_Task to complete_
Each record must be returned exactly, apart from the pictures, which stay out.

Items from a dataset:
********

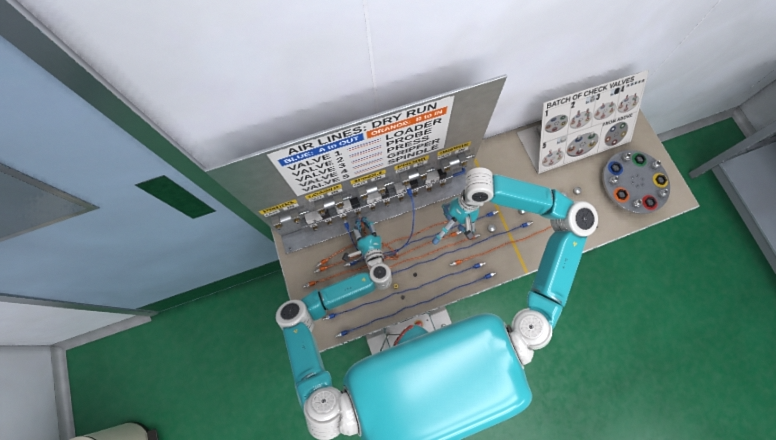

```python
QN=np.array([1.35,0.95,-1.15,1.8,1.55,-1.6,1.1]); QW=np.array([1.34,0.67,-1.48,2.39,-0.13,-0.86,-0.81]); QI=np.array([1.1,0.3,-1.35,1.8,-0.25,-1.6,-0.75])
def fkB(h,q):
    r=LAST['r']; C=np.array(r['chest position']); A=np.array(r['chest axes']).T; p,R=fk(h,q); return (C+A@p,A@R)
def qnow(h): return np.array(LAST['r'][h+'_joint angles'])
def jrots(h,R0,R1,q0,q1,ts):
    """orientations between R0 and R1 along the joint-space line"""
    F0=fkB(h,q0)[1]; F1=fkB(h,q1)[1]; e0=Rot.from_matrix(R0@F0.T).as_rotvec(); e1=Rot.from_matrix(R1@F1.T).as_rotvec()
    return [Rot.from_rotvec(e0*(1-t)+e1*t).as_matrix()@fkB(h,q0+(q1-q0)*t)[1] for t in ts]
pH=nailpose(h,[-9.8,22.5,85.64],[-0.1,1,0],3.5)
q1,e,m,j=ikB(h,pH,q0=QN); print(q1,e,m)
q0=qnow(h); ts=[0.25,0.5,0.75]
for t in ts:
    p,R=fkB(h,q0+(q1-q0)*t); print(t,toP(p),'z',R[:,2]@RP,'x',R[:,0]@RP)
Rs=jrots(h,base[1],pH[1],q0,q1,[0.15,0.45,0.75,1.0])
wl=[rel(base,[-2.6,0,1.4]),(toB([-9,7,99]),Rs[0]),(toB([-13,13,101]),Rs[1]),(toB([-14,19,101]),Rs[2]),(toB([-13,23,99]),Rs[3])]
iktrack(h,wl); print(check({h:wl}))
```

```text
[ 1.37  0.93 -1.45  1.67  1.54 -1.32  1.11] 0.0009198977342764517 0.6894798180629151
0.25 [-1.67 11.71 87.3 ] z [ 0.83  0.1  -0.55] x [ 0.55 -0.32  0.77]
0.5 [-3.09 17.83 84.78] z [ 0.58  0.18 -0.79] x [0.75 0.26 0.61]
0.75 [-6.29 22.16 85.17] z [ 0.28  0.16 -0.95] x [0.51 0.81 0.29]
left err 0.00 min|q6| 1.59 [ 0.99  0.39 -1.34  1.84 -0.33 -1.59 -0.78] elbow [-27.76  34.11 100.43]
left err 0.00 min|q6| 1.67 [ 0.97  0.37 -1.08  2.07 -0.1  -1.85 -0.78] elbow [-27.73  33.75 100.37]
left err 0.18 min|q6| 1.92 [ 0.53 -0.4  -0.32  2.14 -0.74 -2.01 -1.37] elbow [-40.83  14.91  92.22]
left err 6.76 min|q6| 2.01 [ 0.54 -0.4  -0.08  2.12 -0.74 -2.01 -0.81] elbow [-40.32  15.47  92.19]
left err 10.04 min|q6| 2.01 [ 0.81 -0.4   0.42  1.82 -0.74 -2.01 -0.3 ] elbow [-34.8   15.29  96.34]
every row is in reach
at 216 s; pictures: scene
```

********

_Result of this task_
```python
QN=np.array([1.35,0.95,-1.15,1.8,1.55,-1.6,1.1]); QW=np.array([1.34,0.67,-1.48,2.39,-0.13,-0.86,-0.81]); QI=np.array([1.1,0.3,-1.35,1.8,-0.25,-1.6,-0.75])
def fkB(h,q):
    r=LAST['r']; C=np.array(r['chest position']); A=np.array(r['chest axes']).T; p,R=fk(h,q); return (C+A@p,A@R)
def qnow(h): return np.array(LAST['r'][h+'_joint angles'])
def jrots(h,R0,R1,q0,q1,ts):
    """orientations between R0 and R1 along the joint-space line"""
    F0=fkB(h,q0)[1]; F1=fkB(h,q1)[1]; e0=Rot.from_matrix(R0@F0.T).as_rotvec(); e1=Rot.from_matrix(R1@F1.T).as_rotvec()
    return [Rot.from_rotvec(e0*(1-t)+e1*t).as_matrix()@fkB(h,q0+(q1-q0)*t)[1] for t in ts]
pH=nailpose(h,[-9.8,22.5,85.64],[-0.1,1,0],3.5)
q1,e,m,j=ikB(h,pH,q0=QN); print(q1,e,m)
q0=qnow(h); ts=[0.25,0.5,0.75]
for t in ts:
    p,R=fkB(h,q0+(q1-q0)*t); print(t,toP(p),'z',R[:,2]@RP,'x',R[:,0]@RP)
Rs=jrots(h,base[1],pH[1],q0,q1,[0.15,0.45,0.75,1.0])
wl=[rel(base,[-2.6,0,1.4]),(toB([-9,7,99]),Rs[0]),(toB([-13,13,101]),Rs[1]),(toB([-14,19,101]),Rs[2]),(toB([-13,23,99]),Rs[3])]
iktrack(h,wl); print(check({h:wl}))
```

```text
[ 1.37  0.93 -1.45  1.67  1.54 -1.32  1.11] 0.0009198977342764517 0.6894798180629151
0.25 [-1.67 11.71 87.3 ] z [ 0.83  0.1  -0.55] x [ 0.55 -0.32  0.77]
0.5 [-3.09 17.83 84.78] z [ 0.58  0.18 -0.79] x [0.75 0.26 0.61]
0.75 [-6.29 22.16 85.17] z [ 0.28  0.16 -0.95] x [0.51 0.81 0.29]
left err 0.00 min|q6| 1.59 [ 0.99  0.39 -1.34  1.84 -0.33 -1.59 -0.78] elbow [-27.76  34.11 100.43]
left err 0.00 min|q6| 1.67 [ 0.97  0.37 -1.08  2.07 -0.1  -1.85 -0.78] elbow [-27.73  33.75 100.37]
left err 0.18 min|q6| 1.92 [ 0.53 -0.4  -0.32  2.14 -0.74 -2.01 -1.37] elbow [-40.83  14.91  92.22]
left err 6.76 min|q6| 2.01 [ 0.54 -0.4  -0.08  2.12 -0.74 -2.01 -0.81] elbow [-40.32  15.47  92.19]
left err 10.04 min|q6| 2.01 [ 0.81 -0.4   0.42  1.82 -0.74 -2.01 -0.3 ] elbow [-34.8   15.29  96.34]
every row is in reach
at 216 s; pictures: scene
```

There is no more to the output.